Alors que le plan du gouvernement France 2030 investit massivement dans l’innovation industrielle, des chefs d'entreprise alertent sur un paradoxe : si les technologies émergent, leur adoption tarde. Au risque de les voir partir se développer à l'étranger.« Il reste encore des milliards d’euros disponibles au niveau national et neuf millions d’euros pour la Bourgogne-Franche-Comté ». Ce sont les mots du préfet de région, Paul Mourier, qui lançait, ce mercredi 22 octobre, lors d’un point d’étape sur le dispositif France 2030, un appel aux chefs d’entreprise et aux entrepreneurs pour ceux qui hésiteraient à investir, étant donné le contexte budgétaire actuel.
Alors que le budget 2026 de la France est en passe d’être voté, avec des coupes dans tous les secteurs, les crédits 2026 pour l’innovation ne sont, à date, pas encore remis en question.

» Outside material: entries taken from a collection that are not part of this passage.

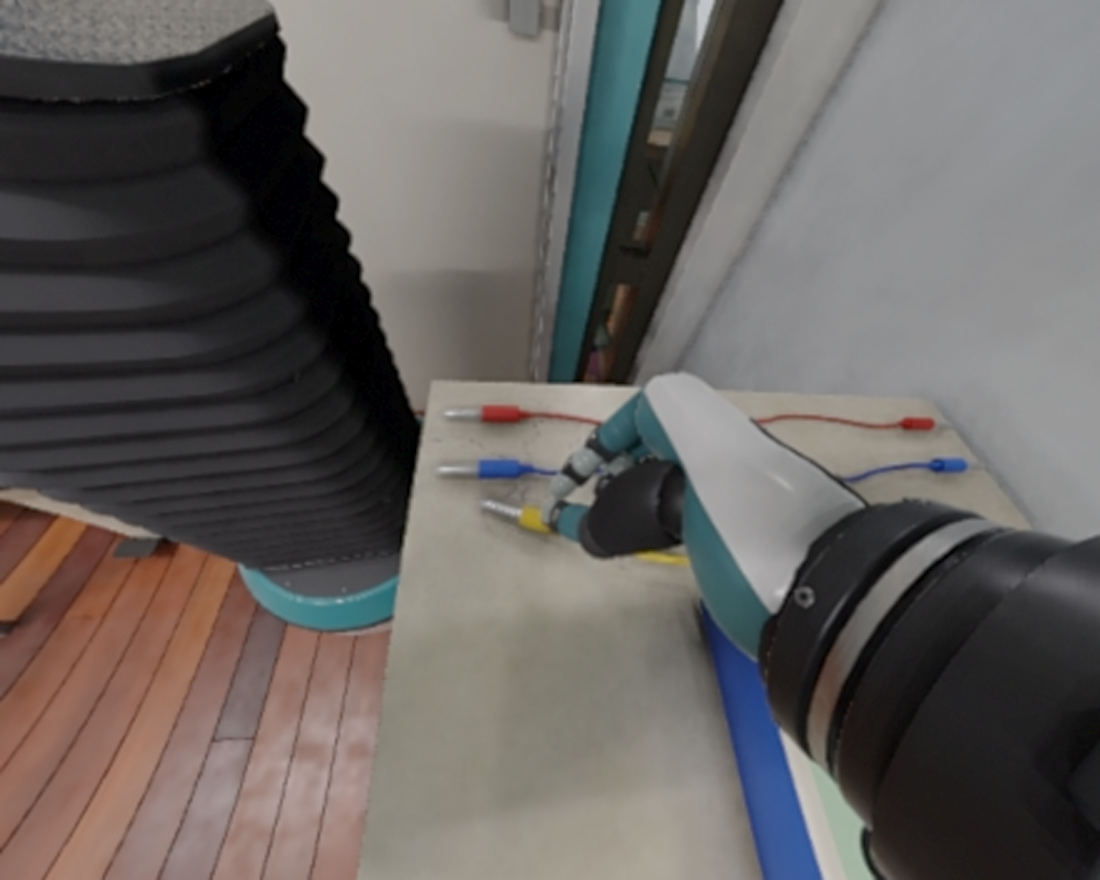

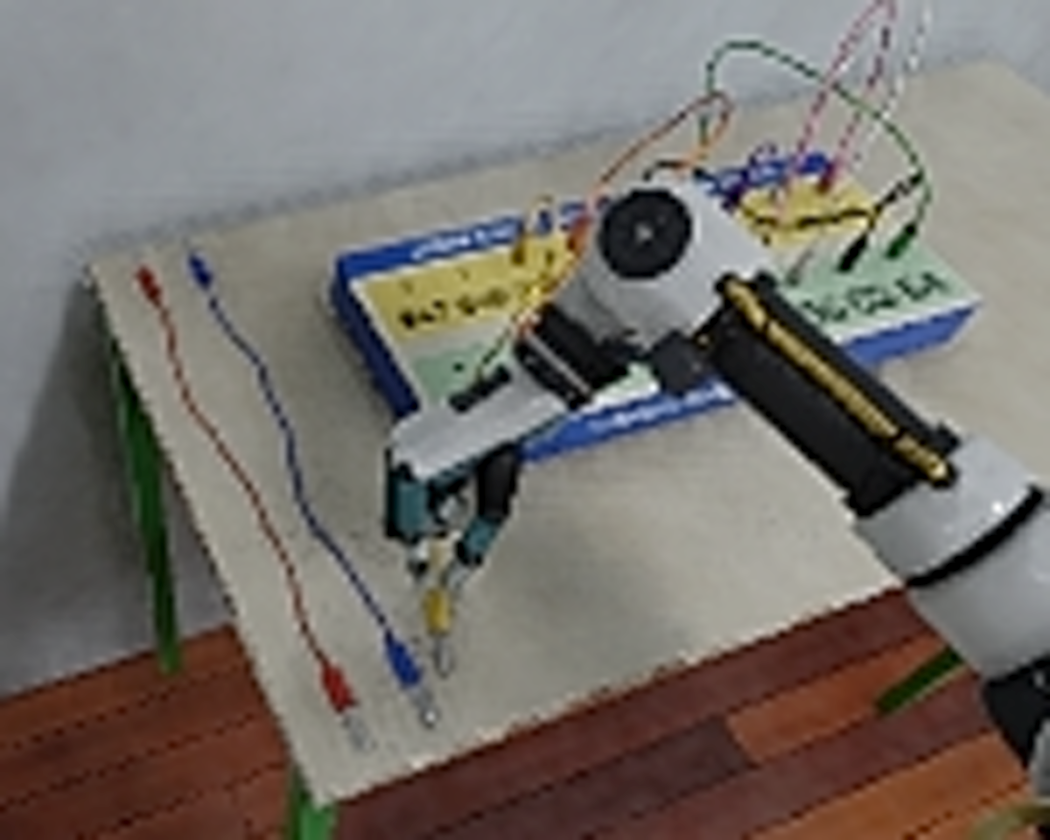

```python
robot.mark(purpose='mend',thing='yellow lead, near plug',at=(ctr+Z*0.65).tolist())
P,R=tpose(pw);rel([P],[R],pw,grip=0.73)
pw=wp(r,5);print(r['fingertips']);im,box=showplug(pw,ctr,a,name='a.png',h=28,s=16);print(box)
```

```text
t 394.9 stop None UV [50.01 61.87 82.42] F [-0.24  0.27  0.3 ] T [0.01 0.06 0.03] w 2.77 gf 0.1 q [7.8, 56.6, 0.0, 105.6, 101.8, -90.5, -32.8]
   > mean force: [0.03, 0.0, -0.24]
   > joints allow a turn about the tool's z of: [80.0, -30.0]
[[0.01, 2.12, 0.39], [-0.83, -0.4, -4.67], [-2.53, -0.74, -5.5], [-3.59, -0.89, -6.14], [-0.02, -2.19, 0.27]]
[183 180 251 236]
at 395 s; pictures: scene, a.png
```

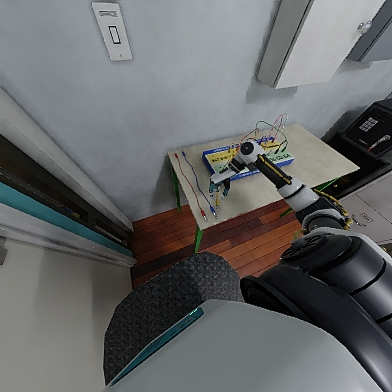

Depuis son lancement en 2021, le plan France 2030 - doté de 54 milliards d’euros à l’échelle nationale - se veut le fer de lance de la réindustrialisation et de l’innovation « à la française ». En Bourgogne-Franche-Comté, il soutient des filières stratégiques comme l’hydrogène, la santé, l’agroalimentaire ou le nucléaire. Au 30 juin 2025, le volet national du plan a soutenu 260 projets d’entreprises et de collectivités pour un montant global dépassant les 547 millions d’euros. Quant au volet régionalisé du plan, il a permis d’accompagner 76 projets lauréats pour un montant de 32 millions d’euros cofinancés par l’État et la Région.

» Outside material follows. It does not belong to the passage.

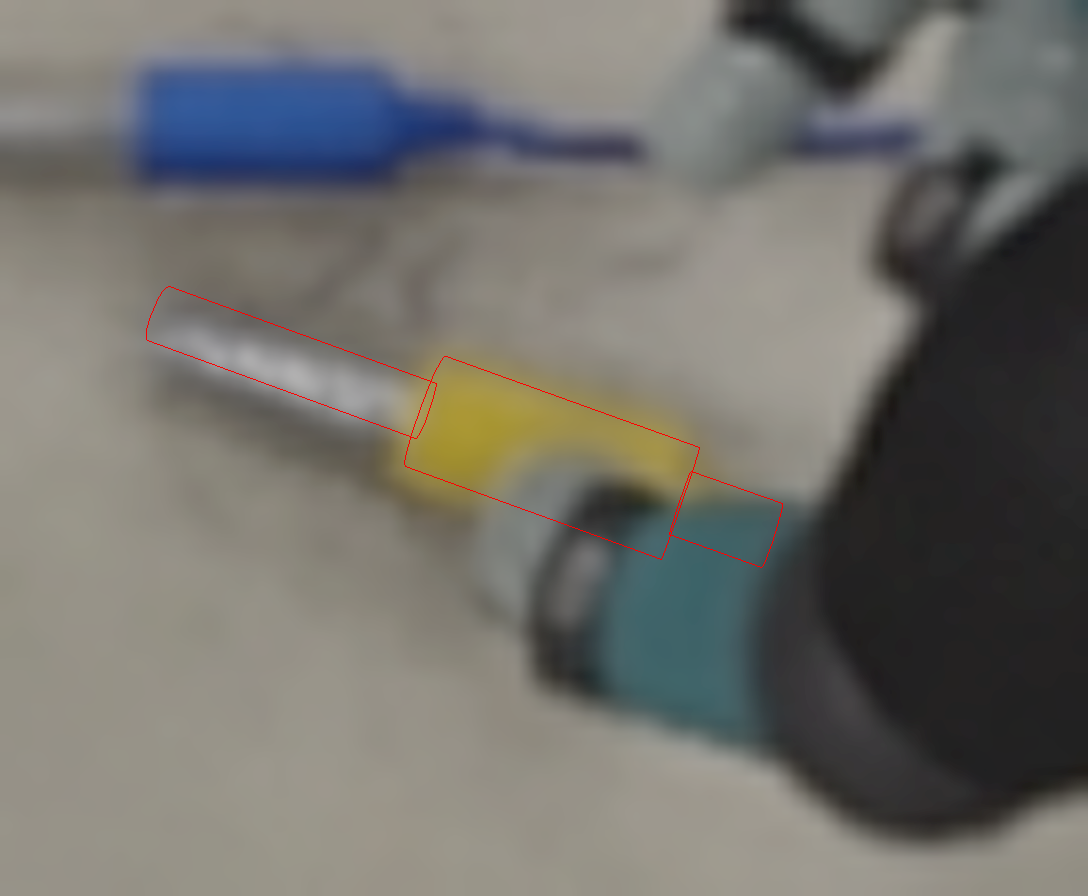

« La réindustrialisation prend concrètement corps ici », se félicite Paul Mourier, qui insiste sur « la complémentarité entre recherche, formation, entreprises et institutions publiques ». À l’échelle locale, les extensions d’usines dépassent désormais les fermetures, preuve, selon lui, que « la mécanique enclenchée fonctionne ».
Le géochanvre face aux freins de la commande publique
Mais sur le terrain, l’enthousiasme institutionnel se heurte parfois à la réalité économique. Parmi les six lauréats présents au point d'étape du Comité stratégique France 2030 à Dijon, Frédéric Roure, président de Géochanvre, en témoigne. Sa PME basée dans l’Yonne fabrique des toiles de paillage biodégradables à base de fibres végétales, une alternative concrète aux plastiques agricoles, soutenue à hauteur de 6 millions d’euros sur un projet à 24 millions d’euros par l’État via l’appel à projets « Première usine » de France 2030.